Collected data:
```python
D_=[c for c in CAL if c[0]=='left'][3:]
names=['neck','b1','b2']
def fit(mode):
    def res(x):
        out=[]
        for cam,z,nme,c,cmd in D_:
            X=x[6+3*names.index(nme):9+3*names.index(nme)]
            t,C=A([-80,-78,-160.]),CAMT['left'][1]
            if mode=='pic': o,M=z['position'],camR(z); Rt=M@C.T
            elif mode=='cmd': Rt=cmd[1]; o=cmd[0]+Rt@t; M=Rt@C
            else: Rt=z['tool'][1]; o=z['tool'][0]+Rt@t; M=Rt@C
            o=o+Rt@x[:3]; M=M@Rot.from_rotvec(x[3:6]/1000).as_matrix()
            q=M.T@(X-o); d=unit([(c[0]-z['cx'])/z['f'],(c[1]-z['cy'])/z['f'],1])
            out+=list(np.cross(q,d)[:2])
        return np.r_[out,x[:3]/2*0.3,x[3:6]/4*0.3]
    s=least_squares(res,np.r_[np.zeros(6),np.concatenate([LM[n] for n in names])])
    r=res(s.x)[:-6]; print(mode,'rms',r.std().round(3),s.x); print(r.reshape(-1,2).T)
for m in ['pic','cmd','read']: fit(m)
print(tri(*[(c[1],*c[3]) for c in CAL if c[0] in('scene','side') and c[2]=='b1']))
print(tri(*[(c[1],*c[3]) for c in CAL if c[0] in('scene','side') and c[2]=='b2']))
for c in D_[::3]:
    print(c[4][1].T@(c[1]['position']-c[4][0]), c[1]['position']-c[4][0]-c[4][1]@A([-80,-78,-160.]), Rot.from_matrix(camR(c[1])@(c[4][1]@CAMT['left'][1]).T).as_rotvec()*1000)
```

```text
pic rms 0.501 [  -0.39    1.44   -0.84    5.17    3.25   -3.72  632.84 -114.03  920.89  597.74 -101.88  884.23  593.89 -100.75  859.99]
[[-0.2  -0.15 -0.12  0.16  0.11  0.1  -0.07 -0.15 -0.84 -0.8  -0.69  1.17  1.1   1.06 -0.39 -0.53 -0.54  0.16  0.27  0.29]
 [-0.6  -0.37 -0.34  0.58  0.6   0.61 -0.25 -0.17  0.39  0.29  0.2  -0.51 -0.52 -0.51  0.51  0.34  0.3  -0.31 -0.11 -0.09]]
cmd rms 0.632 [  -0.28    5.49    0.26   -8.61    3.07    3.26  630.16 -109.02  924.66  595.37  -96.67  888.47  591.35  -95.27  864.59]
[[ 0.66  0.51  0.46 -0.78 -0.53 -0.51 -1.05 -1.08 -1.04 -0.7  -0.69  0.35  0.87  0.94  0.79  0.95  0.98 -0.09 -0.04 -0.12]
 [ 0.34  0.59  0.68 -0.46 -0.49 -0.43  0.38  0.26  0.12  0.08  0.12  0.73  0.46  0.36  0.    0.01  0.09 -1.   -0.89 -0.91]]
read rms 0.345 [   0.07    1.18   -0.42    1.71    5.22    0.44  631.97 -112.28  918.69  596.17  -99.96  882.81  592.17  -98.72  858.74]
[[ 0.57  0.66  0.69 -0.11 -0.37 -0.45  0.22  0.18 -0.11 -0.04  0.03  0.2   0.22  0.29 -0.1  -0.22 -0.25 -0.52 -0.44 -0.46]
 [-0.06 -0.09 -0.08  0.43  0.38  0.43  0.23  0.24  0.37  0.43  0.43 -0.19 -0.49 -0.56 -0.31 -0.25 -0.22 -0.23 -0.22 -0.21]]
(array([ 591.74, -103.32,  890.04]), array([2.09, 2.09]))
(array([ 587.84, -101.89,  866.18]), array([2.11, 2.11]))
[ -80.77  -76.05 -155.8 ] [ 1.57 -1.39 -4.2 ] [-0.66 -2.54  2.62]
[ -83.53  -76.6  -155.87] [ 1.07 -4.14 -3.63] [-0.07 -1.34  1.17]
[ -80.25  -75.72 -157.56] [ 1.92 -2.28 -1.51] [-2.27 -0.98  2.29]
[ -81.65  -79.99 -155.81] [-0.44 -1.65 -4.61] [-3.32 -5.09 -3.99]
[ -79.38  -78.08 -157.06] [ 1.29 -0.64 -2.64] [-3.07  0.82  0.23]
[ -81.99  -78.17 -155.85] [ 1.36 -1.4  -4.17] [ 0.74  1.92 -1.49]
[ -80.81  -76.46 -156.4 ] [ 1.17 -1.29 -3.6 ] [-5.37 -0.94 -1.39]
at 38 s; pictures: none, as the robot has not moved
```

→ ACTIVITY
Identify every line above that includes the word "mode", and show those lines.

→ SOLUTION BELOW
def fit(mode):
            if mode=='pic': o,M=z['position'],camR(z); Rt=M@C.T
            elif mode=='cmd': Rt=cmd[1]; o=cmd[0]+Rt@t; M=Rt@C
    r=res(s.x)[:-6]; print(mode,'rms',r.std().round(3),s.x); print(r.reshape(-1,2).T)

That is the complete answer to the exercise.